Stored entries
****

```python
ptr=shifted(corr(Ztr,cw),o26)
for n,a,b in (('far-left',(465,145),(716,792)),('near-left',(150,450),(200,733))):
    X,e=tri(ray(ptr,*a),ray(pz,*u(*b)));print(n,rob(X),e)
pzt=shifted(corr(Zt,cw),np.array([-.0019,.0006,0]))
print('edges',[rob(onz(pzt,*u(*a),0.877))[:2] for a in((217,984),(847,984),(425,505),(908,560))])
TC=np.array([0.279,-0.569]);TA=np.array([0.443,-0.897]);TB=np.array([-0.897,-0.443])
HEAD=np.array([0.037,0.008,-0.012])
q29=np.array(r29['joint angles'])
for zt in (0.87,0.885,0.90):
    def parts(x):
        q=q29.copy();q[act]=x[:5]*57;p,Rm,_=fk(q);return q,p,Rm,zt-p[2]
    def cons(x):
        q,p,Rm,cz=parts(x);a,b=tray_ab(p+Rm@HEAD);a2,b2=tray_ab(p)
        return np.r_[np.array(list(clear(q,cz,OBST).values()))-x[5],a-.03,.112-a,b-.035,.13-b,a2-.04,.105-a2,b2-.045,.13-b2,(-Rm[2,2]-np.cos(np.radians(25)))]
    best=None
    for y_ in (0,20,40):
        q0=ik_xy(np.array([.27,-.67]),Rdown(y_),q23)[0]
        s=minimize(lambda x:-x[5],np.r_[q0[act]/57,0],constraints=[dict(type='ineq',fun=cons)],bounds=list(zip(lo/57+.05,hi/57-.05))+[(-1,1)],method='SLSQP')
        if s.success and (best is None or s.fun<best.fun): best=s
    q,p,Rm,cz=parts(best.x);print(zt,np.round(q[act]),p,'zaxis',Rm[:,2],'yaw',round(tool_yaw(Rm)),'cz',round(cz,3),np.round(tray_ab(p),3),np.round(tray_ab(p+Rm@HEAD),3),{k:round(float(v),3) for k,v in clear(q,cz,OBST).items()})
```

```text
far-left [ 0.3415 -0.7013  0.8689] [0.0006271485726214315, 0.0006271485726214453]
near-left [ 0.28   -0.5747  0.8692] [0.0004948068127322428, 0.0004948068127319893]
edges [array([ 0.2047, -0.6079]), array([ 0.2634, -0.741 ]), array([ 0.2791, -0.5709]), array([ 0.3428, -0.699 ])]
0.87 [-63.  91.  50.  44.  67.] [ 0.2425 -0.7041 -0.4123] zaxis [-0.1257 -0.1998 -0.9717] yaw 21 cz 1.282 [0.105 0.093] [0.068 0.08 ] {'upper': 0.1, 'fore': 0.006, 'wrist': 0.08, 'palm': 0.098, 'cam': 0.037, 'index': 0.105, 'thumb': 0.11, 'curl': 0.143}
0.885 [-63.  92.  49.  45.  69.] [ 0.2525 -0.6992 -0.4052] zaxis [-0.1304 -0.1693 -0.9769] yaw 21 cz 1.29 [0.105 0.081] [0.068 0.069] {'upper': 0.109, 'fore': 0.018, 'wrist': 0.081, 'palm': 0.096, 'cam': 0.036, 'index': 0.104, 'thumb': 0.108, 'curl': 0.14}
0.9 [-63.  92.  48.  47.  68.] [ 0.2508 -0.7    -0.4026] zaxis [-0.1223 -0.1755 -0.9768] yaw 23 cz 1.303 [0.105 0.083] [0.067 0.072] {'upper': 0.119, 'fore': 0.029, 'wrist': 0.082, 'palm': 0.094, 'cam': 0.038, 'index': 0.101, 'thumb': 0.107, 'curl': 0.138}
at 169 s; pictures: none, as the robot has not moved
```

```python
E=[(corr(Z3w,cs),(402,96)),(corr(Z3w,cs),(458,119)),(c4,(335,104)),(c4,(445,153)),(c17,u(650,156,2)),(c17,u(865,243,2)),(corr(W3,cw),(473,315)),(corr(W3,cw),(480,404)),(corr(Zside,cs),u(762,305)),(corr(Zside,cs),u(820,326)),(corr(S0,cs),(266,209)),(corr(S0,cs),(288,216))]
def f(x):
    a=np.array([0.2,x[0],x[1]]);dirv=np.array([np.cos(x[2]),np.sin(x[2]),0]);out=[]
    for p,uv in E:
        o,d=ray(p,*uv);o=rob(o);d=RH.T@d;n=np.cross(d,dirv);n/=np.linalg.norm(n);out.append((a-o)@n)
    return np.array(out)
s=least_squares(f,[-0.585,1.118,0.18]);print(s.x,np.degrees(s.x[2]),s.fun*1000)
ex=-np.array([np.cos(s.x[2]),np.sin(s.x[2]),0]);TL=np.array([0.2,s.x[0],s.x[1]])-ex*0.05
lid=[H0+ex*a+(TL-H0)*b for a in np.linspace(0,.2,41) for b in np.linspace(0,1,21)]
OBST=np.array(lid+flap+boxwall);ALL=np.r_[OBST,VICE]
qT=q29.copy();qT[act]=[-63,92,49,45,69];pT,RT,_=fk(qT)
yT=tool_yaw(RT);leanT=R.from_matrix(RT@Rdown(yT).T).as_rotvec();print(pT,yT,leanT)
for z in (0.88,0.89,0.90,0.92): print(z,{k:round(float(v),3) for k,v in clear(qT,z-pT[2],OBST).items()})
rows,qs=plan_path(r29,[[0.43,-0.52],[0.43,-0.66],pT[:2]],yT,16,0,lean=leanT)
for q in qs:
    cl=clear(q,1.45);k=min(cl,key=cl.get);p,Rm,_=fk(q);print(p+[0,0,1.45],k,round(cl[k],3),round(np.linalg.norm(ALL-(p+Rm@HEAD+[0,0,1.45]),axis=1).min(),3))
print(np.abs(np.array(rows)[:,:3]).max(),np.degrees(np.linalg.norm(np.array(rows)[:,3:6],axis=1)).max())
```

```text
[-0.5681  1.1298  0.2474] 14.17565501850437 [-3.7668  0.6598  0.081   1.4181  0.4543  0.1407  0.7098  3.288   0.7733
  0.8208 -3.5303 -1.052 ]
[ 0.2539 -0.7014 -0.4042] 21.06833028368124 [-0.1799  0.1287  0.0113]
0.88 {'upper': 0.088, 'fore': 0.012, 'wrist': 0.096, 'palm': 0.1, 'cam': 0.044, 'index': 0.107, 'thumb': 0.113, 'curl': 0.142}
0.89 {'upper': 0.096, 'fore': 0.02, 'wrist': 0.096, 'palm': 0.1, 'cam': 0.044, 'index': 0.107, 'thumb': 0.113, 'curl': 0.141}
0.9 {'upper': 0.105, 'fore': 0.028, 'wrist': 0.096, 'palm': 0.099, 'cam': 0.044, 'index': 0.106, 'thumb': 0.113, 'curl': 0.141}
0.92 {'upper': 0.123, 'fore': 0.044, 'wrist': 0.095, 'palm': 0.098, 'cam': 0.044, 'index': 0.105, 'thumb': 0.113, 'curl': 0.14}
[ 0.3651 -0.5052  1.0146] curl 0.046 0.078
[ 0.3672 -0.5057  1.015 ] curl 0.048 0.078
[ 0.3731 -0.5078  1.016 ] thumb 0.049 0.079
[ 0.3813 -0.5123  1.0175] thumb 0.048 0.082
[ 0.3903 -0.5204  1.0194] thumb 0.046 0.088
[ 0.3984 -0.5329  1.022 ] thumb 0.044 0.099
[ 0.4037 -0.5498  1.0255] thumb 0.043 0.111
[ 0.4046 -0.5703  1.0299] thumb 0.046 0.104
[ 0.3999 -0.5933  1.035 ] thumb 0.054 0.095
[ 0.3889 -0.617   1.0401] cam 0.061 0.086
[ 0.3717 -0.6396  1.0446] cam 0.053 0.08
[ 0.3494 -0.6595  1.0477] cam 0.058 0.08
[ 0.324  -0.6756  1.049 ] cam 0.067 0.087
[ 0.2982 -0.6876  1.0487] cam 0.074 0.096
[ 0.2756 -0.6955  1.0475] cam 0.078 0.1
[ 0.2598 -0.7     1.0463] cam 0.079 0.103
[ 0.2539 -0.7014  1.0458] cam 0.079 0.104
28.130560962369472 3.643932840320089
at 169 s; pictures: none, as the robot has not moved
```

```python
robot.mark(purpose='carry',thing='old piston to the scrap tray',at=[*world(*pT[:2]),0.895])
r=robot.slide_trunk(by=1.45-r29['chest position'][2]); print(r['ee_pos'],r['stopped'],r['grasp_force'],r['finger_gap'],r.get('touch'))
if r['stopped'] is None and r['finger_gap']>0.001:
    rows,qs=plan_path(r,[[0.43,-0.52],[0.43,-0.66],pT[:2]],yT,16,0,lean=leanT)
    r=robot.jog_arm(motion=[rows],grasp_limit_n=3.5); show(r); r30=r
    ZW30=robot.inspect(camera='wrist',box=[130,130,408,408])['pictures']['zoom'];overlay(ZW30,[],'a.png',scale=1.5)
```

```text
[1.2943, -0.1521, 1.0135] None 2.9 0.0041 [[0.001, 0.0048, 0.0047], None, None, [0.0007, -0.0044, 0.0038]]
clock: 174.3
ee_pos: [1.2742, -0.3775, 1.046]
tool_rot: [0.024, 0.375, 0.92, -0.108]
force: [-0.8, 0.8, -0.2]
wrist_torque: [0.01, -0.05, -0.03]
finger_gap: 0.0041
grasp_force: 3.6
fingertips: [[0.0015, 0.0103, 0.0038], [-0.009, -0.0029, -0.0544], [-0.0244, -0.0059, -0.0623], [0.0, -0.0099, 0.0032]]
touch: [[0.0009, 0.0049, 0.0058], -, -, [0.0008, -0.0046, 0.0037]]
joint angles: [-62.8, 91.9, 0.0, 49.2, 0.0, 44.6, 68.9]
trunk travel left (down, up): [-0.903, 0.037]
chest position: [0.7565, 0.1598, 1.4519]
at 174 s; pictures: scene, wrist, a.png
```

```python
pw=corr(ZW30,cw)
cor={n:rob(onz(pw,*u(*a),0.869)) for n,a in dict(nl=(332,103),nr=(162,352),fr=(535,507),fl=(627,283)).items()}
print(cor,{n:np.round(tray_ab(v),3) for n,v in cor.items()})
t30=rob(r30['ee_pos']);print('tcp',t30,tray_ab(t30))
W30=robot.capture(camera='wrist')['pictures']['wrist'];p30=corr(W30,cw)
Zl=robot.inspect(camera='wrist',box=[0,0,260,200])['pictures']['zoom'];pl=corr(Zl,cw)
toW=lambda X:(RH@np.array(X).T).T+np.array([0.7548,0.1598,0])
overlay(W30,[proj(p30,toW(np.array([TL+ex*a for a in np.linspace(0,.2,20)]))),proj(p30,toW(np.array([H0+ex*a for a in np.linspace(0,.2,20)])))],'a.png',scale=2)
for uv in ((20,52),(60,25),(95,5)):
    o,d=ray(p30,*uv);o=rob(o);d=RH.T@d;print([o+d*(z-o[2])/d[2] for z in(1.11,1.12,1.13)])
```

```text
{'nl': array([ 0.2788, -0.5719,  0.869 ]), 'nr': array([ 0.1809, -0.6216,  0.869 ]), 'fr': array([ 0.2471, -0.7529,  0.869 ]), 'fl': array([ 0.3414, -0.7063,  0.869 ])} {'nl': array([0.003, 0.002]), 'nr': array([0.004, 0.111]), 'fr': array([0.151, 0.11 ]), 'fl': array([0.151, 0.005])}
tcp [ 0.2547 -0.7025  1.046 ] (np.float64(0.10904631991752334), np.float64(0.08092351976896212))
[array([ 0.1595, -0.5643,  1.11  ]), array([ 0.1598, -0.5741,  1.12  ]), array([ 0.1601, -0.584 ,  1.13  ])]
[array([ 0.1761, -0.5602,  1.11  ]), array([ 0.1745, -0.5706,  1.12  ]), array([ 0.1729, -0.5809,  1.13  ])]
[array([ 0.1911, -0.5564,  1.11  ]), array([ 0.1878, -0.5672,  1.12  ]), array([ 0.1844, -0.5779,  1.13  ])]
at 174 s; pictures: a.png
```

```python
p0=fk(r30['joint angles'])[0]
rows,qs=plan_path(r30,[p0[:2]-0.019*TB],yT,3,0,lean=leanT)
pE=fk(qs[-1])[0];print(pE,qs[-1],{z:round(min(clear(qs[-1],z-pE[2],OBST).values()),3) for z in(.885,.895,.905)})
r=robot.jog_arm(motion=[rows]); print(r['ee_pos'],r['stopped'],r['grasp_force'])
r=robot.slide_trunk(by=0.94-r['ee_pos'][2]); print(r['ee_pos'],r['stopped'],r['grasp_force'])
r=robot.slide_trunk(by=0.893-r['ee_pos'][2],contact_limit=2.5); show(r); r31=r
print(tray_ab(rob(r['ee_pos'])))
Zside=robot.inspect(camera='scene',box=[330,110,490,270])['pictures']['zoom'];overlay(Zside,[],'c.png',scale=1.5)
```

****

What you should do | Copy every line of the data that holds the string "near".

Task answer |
for n,a,b in (('far-left',(465,145),(716,792)),('near-left',(150,450),(200,733))):
near-left [ 0.28   -0.5747  0.8692] [0.0004948068127322428, 0.0004948068127319893]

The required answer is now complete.